Brennan noted that the Tour of the Gila needs additional funding in order to take the next step. He and Geels have sought advice from the Economic Development and Chamber of Commerce in Silver City.
“We are trying to identify where we can go to find a title sponsor,” Brennan said. “They are really helping us out to try to find sponsors for
the race. We are working on a list of companies and other ideas of where we can go for the funding.”
“We have talked to the state of New Mexico, the current governor and the democratic candidate for governor about our race,” he added. “But our state is much like other states and they don’t have the funding. Our race is a weeklong event and can be marketed as a place to come and visit. That is how I am trying to present it to the New Mexico Tourism department. The state is not really involved, if they had the money they would put in the money to the Tour of the Gila. We need to go other directions.”
The US lost several key UCI events in recent years due to the economic downturn including the Tour de Georgia, Tour of Missouri and the Tour de New York. It was recently announce that the nation had gained the UCI 2.1 Quiznos Pro Challenge to be held in Colorado next August.
“We need more stage races,” Brennan said. “We need to find other stage races and support them otherwise we don’t have the racing terrain and atmosphere to prepare our racers for racing internationally. I think we do a great job and we need to continue that.”

Worlds also on Sicilian’s horizon
Fresh from a solid third place at the Vuelta a Burgos, Vincenzo Nibali (Liquigas-Doimo) is steadily working towards his major objective of the second half of the season, the Vuelta a España.
"I want to ride as strongly there as I did at the Giro, but I won't say any more than that out of superstition," Nibali told La Gazzetta dello Sport. "I'll ride as leader, with the same attitude as ever but with greater responsibility. I'd like to leave my mark in Spain."

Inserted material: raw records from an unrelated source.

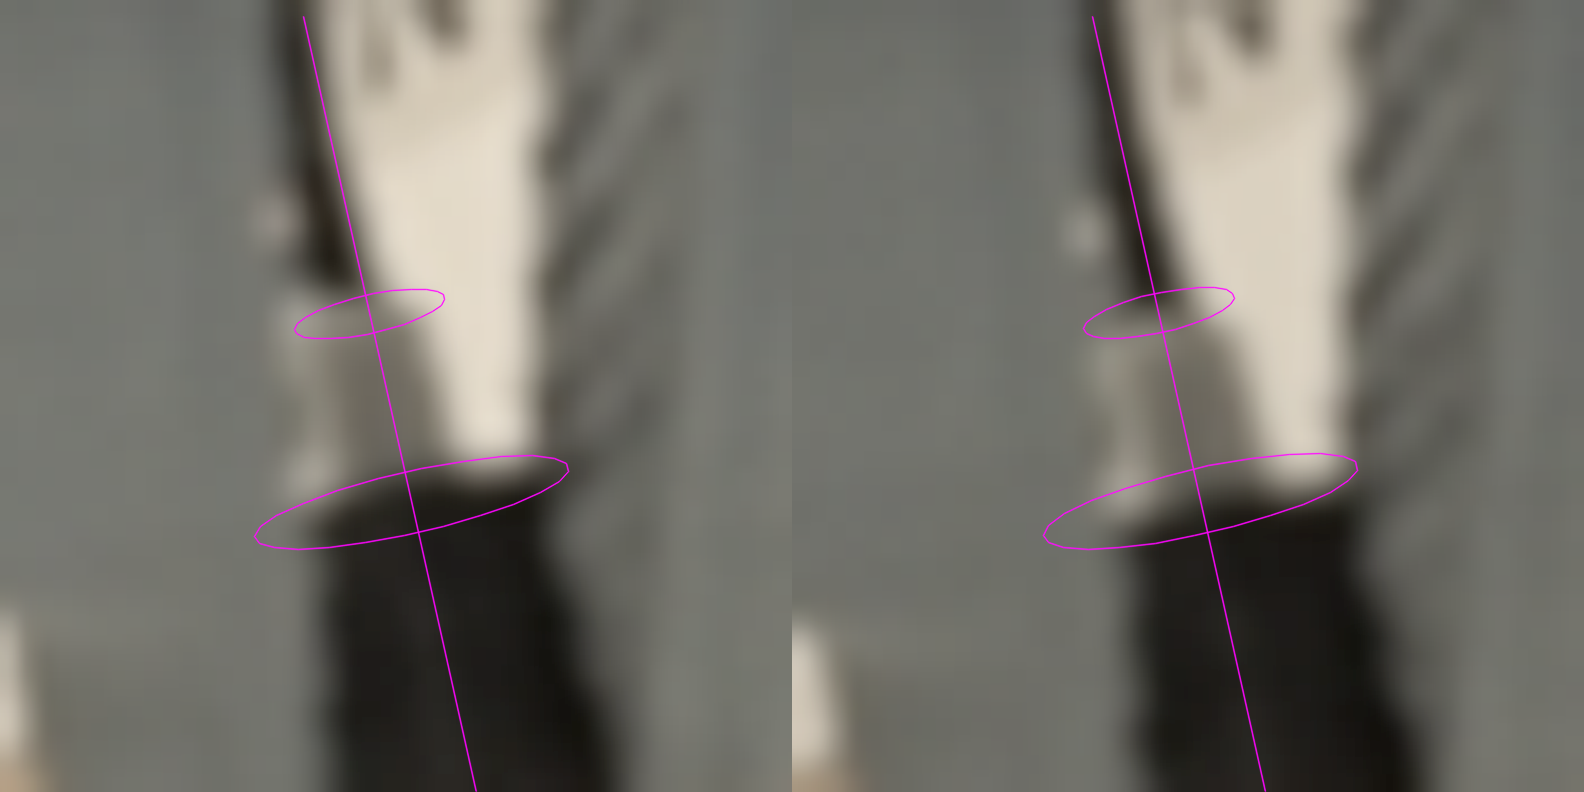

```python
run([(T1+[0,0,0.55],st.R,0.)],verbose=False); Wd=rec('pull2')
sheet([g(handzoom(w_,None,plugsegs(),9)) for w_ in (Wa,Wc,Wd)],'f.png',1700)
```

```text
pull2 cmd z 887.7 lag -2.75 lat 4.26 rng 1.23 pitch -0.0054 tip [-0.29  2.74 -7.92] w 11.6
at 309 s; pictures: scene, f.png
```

Nibali has clearly grown in confidence this season and he credits his podium finish at the Giro d'Italia for this transformation. "It gave me a lot of belief," he said. "It was my revenge on those people who didn't believe in me in the past. And there were a lot of them."
Before returning to the Iberian peninsula, Nibali will ride three races on Italian roads, the Coppa Agostoni, Tre Valli Varesine and the Trofeo Melinda. As well as building condition for the Vuelta, he hopes to avail of the opportunity to force his way into Paolo Bettini's plans for the Italian team at the World Championships.

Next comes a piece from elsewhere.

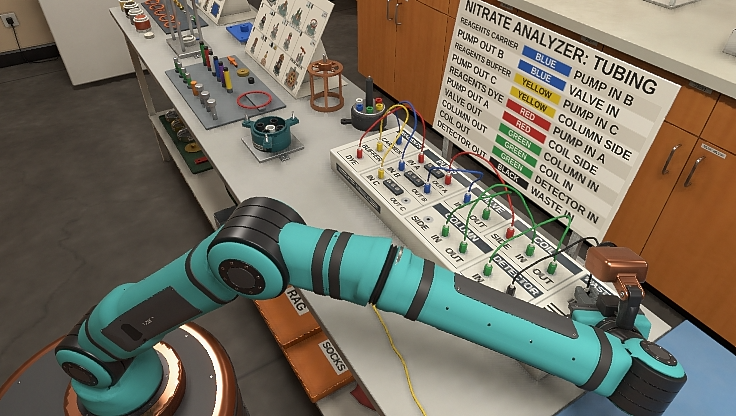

"I haven't had the chance to speak with Bettini yet, but it will happen during the next races. He knows me well. He'll explain the route to me and tell me what he has in mind. Then it'll be down to me to ride well," Nibali said.
"[Late Italian manager Franco] Ballerini had been in Melbourne and spoke of a route that wasn't as easy as it seemed, and I think Bettini has the same idea."

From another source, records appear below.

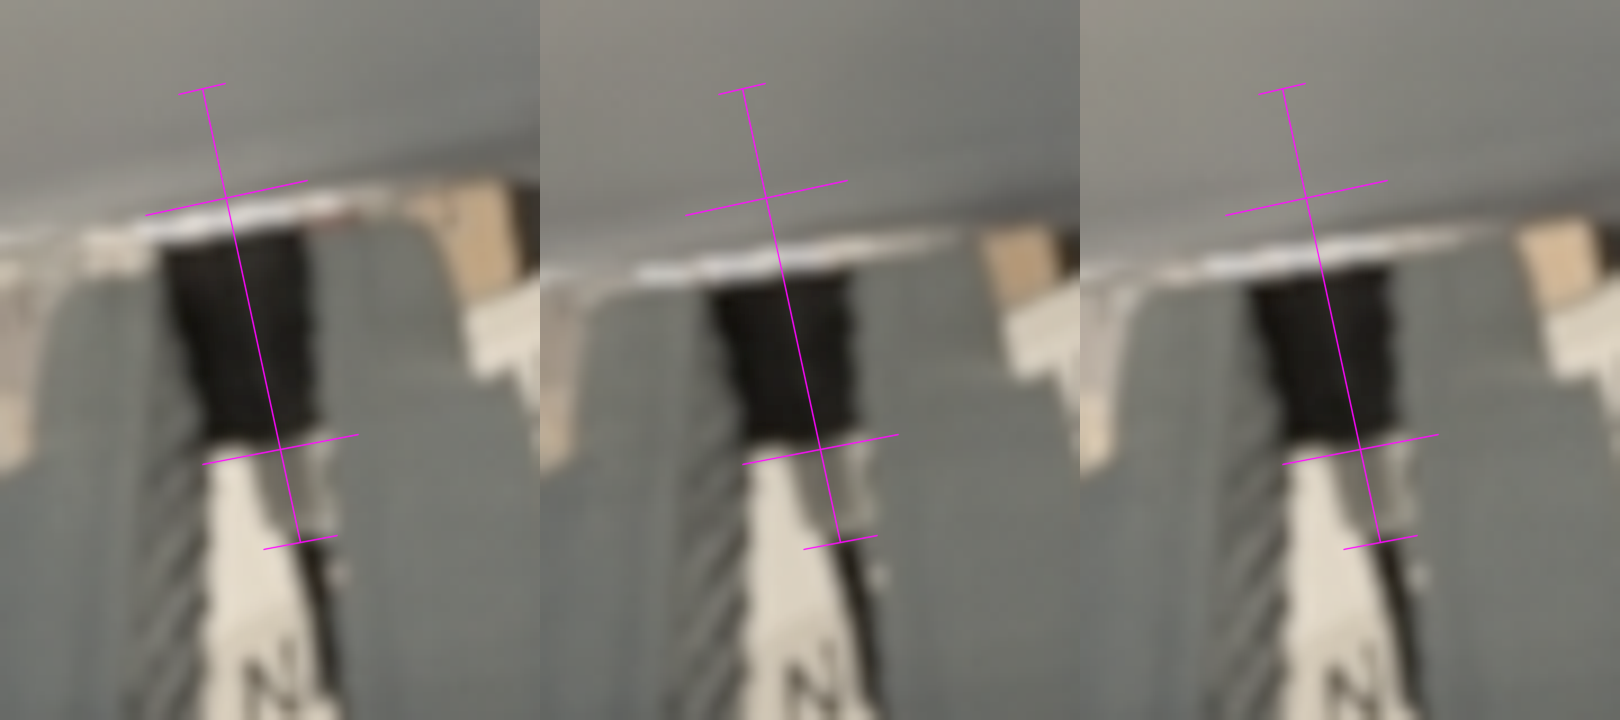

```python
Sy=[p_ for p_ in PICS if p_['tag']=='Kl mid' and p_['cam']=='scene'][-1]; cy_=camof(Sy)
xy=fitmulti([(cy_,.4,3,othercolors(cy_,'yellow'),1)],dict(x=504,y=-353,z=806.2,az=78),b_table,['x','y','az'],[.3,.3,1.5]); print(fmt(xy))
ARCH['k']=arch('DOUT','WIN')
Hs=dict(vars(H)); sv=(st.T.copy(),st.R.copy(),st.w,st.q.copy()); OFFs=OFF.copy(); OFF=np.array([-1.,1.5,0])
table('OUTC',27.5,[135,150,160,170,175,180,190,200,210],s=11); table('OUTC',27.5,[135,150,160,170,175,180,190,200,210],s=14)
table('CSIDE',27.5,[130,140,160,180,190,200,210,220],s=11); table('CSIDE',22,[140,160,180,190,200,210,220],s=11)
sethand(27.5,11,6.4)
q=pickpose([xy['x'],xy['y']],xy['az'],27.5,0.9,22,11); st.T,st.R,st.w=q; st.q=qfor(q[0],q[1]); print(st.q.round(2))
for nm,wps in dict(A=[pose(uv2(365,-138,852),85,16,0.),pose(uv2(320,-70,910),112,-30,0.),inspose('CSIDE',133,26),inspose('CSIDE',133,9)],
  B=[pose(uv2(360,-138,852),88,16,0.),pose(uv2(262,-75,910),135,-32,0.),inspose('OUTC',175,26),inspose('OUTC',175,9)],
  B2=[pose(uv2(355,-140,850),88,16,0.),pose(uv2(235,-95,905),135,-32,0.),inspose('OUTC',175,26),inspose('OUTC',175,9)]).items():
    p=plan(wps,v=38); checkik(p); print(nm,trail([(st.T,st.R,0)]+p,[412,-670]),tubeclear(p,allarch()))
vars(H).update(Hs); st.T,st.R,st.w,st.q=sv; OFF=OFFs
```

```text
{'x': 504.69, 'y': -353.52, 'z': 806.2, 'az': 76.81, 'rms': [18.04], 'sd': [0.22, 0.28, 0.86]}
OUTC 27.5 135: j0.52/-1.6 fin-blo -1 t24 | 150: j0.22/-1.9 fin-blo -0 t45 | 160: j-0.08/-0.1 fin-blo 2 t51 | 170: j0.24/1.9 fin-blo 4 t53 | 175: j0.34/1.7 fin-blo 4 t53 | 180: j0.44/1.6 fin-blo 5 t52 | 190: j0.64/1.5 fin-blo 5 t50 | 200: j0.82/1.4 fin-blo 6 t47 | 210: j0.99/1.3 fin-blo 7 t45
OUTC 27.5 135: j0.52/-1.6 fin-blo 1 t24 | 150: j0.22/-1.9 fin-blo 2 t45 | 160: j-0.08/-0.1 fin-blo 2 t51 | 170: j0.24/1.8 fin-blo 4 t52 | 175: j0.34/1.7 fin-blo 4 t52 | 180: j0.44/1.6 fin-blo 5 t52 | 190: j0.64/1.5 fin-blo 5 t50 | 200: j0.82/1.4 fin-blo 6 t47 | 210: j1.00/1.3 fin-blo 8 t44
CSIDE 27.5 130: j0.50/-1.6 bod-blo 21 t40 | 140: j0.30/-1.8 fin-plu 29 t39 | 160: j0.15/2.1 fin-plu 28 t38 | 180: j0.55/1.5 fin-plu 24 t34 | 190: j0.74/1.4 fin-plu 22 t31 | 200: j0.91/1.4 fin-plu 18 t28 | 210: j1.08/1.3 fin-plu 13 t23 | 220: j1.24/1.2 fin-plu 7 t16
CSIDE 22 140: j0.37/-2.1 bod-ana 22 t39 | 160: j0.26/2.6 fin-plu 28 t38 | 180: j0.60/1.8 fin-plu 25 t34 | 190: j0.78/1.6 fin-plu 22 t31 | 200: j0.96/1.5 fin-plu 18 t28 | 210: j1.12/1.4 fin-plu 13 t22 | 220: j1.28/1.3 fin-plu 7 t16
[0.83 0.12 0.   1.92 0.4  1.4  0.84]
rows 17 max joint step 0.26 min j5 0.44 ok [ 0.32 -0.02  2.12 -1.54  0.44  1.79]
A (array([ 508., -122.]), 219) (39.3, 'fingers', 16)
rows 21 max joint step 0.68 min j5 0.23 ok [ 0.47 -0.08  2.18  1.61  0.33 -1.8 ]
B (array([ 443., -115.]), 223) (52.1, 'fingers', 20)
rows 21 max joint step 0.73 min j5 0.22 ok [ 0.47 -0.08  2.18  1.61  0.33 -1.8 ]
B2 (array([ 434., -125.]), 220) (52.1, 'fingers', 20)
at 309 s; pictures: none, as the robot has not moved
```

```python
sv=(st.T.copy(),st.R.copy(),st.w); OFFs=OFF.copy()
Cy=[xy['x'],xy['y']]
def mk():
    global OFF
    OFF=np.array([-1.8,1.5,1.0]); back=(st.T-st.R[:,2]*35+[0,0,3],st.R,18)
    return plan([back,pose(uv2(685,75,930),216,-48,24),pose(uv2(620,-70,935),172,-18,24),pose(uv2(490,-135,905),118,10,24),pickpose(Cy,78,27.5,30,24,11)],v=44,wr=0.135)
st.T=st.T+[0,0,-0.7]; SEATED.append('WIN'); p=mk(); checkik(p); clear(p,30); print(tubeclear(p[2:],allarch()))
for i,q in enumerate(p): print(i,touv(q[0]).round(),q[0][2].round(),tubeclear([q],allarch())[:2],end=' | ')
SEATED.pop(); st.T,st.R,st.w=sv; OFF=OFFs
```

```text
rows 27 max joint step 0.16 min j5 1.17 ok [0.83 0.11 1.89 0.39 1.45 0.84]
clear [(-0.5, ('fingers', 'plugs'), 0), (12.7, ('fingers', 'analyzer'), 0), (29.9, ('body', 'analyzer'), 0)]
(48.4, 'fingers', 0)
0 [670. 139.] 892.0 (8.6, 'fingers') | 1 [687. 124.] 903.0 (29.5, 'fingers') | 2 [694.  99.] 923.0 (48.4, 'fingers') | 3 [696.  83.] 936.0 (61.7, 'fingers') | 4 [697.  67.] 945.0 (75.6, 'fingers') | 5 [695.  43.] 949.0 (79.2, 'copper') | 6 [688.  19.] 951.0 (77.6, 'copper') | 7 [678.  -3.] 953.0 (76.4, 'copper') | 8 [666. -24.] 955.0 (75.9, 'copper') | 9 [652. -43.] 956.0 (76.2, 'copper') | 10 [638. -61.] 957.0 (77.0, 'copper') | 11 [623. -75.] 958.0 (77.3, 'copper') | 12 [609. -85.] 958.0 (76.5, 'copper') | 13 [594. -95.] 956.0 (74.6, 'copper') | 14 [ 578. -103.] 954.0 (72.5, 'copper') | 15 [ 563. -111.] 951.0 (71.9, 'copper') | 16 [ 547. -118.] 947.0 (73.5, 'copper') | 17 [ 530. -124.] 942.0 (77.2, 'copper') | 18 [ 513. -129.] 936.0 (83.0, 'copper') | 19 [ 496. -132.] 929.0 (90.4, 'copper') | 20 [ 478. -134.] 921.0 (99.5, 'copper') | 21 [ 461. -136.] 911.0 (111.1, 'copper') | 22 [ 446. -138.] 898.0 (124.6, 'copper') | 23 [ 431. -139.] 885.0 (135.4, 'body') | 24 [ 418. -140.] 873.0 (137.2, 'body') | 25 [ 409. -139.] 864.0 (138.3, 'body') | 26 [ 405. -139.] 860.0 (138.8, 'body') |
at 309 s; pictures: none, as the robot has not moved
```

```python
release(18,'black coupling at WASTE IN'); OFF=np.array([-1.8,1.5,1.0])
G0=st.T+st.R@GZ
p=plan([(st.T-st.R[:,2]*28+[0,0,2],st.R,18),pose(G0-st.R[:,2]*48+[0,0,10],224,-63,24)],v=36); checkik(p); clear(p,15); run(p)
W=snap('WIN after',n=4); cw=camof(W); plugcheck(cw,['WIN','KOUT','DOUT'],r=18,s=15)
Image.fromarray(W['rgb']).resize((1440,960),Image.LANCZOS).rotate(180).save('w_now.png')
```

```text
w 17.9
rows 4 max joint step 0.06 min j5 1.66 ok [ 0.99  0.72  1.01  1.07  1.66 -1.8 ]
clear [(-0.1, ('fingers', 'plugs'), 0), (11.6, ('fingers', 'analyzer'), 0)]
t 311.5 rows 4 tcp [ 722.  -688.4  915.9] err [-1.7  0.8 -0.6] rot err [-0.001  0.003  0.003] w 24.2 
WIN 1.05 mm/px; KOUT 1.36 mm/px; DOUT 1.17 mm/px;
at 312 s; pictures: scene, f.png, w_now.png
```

Nibali believes that his display at the Giro in support of Ivan Basso demonstrates his capacity to ride for a leader, as he would be required to do in Melbourne. He also noted that Basso might not have enjoyed such support had Franco Pellizotti ridden the Giro as planned. Pellizotti showed irregularities in his biological passport before the race and was pulled from the Liquigas line-up and replaced by Nibali.
"Between Basso and me there's a different rapport than between Basso and Pellizotti. They're the same age, whereas I'm younger," said Nibali. "I often followed Basso's instructions, while Pellizotti would have started as a leader. It would have been a different Giro."
In any case, Nibali has few regrets about forgoing the Tour, where he was 7th in 2009, in favour of the Giro. However, he did note his contemporary Andy Schleck's improvement in the race this year, commenting "I would have liked to have compared myself against him, but we'll see in 2011 instead."